アナザーで会いましょう   




17. 月の裏側  4






ディッセンベル市の士官学校は、18時で職員の勤務は終了する。

「アスラン・ザラ〜!! あのデコ、何処に消えやがったぁ!!」

イザークが、廊下を全力疾走しつつ血眼で腕時計を確認すると、無機質なデジタルは17時55分を表示した。
士官学校に残留し、講師の任についているイザーク達4人にとって、一日の最後を飾る任務は、MSシュミレート機の整備と点検だ。
生徒が演習中に、OSを身勝手にカスタマイズしてくれる為、彼らは毎日一端初期化し、ソフトを再インストールし、バグチェックを行っている。
憧れのアテナの戦い方法を真似るのは勝手だが、後始末まできちんとしやがれと思うのは、過ぎた望みなのだろうか?

これが2〜3台ぐらいなら可愛げもあるが、ゼロが一つ多い30台もあるとなると、大層手間がかかり、殺意も湧いてくる。
しかも生徒の自主トレは22時まで行われる為、折角綺麗にしても、翌日には元の木阿弥。
延々と続くイタチごっこに加え、作業自体はちょっと専門知識があれば、誰にでもできる代物とあれば、馬鹿馬鹿しく思っても当たり前。
実際、雑事ばかりでイザークの赤服エリートのプライドは粉々だ。

だが軍属となった以上、どんな理不尽な命令でも、絶対服従の義務がある。赤服の意地にかけて、18時の就業終了のベルが鳴り終わるまでに、全ての任務を遂行し終えなければならない。
なのに、3人が一丸となって血眼でラストスパートを頑張っていたのに、あのデコッパゲはトイレに行くと出ていったきり、30分経っても戻らなかった。

最高評議会のどんな思惑が入ったか知らないが、彼ら4人が士官学校を卒業してもう1ヶ月になるというのに、いまだアマルフィ隊への配属命令が降りない。
キラ自身の口から、申請は皆が卒業する2ヶ月前に終わったと聞いている。また4人と仲の良かったラスティも、アマルフィ隊のメンバーに加わり、最初から自分専用のジンを拝領したと聞く。
仲の良かった友人が、立派に赤服らしく活躍する幸運を喜ぶ気持ちは本物だが、現状の情けない自分と比べたら怨嗟も湧こう。何よりキラ嬢を守る役目は誰にも任せたくないから、腹も立つ。
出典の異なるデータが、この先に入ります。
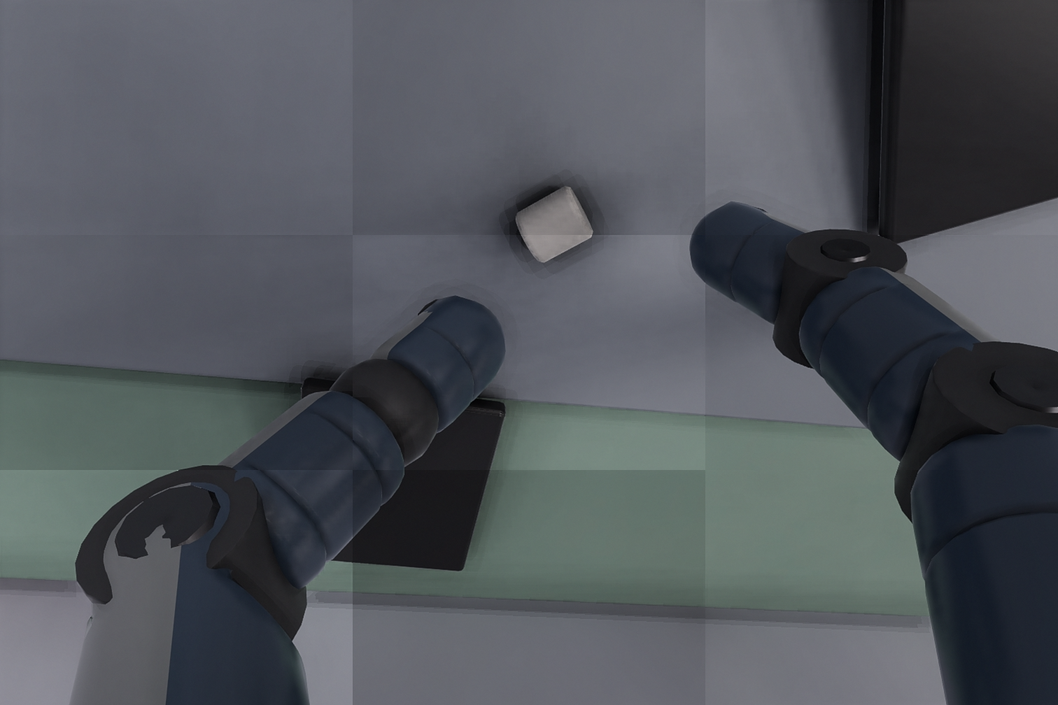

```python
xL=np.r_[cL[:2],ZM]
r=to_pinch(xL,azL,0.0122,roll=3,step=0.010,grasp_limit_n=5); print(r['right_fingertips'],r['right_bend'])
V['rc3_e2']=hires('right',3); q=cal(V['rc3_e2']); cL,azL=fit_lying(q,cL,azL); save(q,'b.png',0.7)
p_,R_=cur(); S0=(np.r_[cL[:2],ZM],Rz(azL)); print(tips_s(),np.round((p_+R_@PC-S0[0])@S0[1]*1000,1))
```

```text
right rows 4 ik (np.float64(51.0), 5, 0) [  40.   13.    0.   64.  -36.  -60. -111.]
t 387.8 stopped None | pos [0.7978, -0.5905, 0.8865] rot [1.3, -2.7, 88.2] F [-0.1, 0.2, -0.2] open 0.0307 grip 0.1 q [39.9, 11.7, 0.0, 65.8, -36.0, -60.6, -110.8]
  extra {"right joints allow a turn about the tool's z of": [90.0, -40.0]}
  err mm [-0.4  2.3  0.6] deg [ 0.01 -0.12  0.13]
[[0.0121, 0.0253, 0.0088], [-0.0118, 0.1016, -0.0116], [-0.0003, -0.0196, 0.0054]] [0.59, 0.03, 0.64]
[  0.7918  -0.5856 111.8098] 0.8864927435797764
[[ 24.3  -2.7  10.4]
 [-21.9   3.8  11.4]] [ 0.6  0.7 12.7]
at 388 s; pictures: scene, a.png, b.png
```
(くそっ、友を妬むなど、何時から俺はこんなに卑小な男になったんだ?)


イザークが講師専用の職員室に駆け込めば、案の定、アスランは私物のノートパソコンを弄っていた。

「貴様、何をいつまでサボっている!!」

勤務時間中に、しかも仕事も途中で投げ出した分際で、ネット遊びとは良い度胸である。

「さっさと来い!!」

イザークが猫の子のように彼の襟首を引っ掴めば、振りほどいて顔を上げたデコッパゲは、剣呑な形相で、人差し指を唇に当てた。

「静かにしてくれ。聞こえないだろ」

逆切れしたアスランの剣幕に、たちまちイザークの臨界点が突破しかけたが、机の上に青色ハロが、目をチカチカと赤黒く点滅させ、アスランのパソコンへとコードを伸ばしているのを見つけた瞬間、背筋に冷たいものが走った。
冷静になれば、視野も広がり状況も読めてくる。
どうやら、青い悪魔は、何か情報を受信しているらしい。

アスランの作ったハロは、製造者の性格の悪さを反映し、個々に犯罪まがいの色んな機能が搭載されている。
中でもこの青ハロは最もえげつない。
なんせこの極悪ペットロボの得意技は『盗聴』と『集音』で、かつてイザークはガモフ搭乗中、こいつがキラの傍から離れず、主に会話を密告し続けたお蔭で、キラと2人っきりになれる機会を邪魔された挙句、何度も嫌がらせを受けたのだ。

「またお前は卑怯な真似を。おい、俺はそういう姑息な真似は好かん」

アスランの肩を掴んだ途端、抜き放たれたナイフが首に突きつけられる。
どうやら、今日の彼は相当切羽詰っているようだ。イザークを睨みあげる翡翠の目は、怒りに眇められ、後一押し刺激すれば、本当に頚動脈を切りかねない恐怖を感じる。
だが、他の一般兵ならいざ知らず、イザークは自分の価値をちゃんと把握している。いくら【ザラ】でも【ジュール】の人間に害をなせば、只では済むまい。

「いいか、知らないのなら教えてやる。盗聴は犯罪行為だぞ」

暫く睨み合った後、アスランが先に刃物を納めた。
負けず嫌いの彼が先に折れるとは、珍しい事もあるものだ。
そう思ったのもつかの間、部屋の入り口のドアが静かにスライドする。
やはりこいつは性格が悪い。
(アスランの奴、人の気配を読んだのか? それともどこかに隠しカメラでもついているのか?)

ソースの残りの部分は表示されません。